The first problem we have to address is getting Agent Fox out of the room. Nurses or doctors will be in to check on the patient soon, even at this late hour. We have to transport him out of the room and somewhere that won’t be monitored so we can figure out our next move.
We need a gurney. I have no idea where one of those would be. They just seem to materialize, pushed by orderlies out doorways, into and out of rooms. Are they all stored in a central location? Or are they just left wherever for people to find as needed?

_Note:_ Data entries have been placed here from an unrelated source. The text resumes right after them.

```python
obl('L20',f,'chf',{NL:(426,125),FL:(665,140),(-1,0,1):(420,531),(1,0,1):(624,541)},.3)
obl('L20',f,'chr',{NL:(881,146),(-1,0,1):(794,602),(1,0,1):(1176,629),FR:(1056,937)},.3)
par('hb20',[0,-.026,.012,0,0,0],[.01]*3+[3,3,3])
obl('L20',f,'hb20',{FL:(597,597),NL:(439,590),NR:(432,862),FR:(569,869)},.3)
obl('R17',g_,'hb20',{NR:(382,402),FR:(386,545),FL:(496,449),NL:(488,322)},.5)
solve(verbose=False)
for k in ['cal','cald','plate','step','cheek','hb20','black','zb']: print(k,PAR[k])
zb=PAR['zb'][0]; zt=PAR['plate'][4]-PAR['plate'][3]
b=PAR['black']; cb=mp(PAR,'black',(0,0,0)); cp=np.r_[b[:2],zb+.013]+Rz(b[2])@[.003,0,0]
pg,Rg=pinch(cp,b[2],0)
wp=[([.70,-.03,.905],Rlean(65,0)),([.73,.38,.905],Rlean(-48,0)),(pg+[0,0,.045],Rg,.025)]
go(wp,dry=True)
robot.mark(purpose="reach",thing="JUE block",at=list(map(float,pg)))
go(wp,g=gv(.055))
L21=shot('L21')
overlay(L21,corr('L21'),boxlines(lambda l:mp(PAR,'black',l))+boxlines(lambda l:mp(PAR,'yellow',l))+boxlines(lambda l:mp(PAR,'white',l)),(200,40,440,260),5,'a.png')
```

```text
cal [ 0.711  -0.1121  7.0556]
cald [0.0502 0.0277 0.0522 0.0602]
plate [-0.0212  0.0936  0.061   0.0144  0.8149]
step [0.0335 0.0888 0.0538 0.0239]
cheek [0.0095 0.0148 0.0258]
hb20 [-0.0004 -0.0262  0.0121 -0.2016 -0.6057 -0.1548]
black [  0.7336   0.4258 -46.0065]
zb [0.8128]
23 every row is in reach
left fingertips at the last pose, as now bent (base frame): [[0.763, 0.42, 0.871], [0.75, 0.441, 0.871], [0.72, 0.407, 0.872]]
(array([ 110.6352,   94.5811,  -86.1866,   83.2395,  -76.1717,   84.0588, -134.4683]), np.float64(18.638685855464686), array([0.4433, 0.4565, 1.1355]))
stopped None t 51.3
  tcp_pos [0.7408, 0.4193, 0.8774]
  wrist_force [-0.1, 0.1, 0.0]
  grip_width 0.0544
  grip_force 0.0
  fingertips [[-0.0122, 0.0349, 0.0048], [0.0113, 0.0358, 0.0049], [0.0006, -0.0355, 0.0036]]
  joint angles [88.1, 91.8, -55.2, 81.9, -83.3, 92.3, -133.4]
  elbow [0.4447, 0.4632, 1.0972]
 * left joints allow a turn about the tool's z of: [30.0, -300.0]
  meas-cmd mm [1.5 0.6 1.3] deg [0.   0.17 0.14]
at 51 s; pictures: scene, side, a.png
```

Thankfully I’m not alone. Janis leaves me in the room. I’m scouting out hiding places in case someone enters the room when she comes in with the gurney. She seems calm as she’s in the doorway, then as soon as she’s out of the hall, her movements become more frenetic as she moves the gurney into position, sliding down the safety rails on the gurney and the bed. I try to match her pace, even though I don’t really know what I’m doing. Janis directs her eyes meaningfully toward Agent Fox’s head. Getting her meaning I move to pick him up by the shoulders. Then I realize he’s still connected to machines. How can we put him on the gurney like that? It would kind of defeat the purpose if we ended up killing the guy in the process of transporting him.
I move from Fox’s head to the breathing machine next to him. It’s way too large to take with us. Also, it’s plugged into the wall. Does it have battery back up?
“Make sure the cords are clear. Move him first, then we’ll switch to a manual breather.”
I nod. It makes sense.
The rest of our flight from the hospital happens pretty much the same way. Me floundering along, Janis calmly explaining what to do. Before I can properly appreciate what we’re doing, I’m in the back of an ambulance pumping air into a federal agent that may or may not have been trying to kill me some twelve hours ago.
With each squeeze of the blue plastic breather, I’m counting up the charges. Theft. Kidnapping. Reckless endangerment. Does Janis have a license? Probably not. So there’s another one. I’ve never been to jail. Never even gotten a traffic ticket before this.
I realize suddenly that I’m smiling.
“Should we call ahead?” I ask Janis, raising my voice so she can hear me. I’m thinking that if we want Agent Fox to get his procedure before his people find out about it, we need to have everyone ready when we get there. At the very least, we’ll need a breathing machine or another hand to operate the hand breather.
“Not the facility. I will call a doctor I know. Once he looks at the agent, we can decide who else we need. I cannot decide if Baxter will support this or not. I think I may be scared of his reaction.”
“I guess we don’t even know for sure if we can help him.”
“We will help him. Our facility is better than any hospital’s.”
“What if he doesn’t want our help?”
“When he can say as much, I’ll listen.” Her voice is probably just raised so that I can hear her, but I swear I heard emotion in the sentence. I don’t know which emotion exactly. Anger? Resolution? Desperation? I wonder if Janis’s fans are whirring.
I remember in a flash what happened last time Janis’s fans whirred a lot. “Are you okay?”
There’s a silence. “No. I’m not.”
I feel the ambulance slow to a stop. Janis comes into the patient area. The scrubs she’s wearing are soaked with sweat. Her fans are making a constant buzz sound. I move so that she can take over on the hand breather. “How ‘not okay’ are you?”
“I will be able to operate the breather. You will need to drive.”
“Okay, but I don’t know how to get to the facility.”
Janis closes her eyes. Her fans start whirring even faster.
“I…I can figure it out!” I say quickly.
Janis seems to calm down. Her fans die down to less worrisome levels.
“Just…relax,” I say.
She doesn’t acknowledge me. She just pumps the breather.
I move up to the front of the ambulance. I sit in the driver’s seat. I don’t know where I’m going. I turn the ignition. I figure we’ll have to hit the highway, but I’m not sure where we are. Swallowing, I turn the wheel, pick a direction, and go.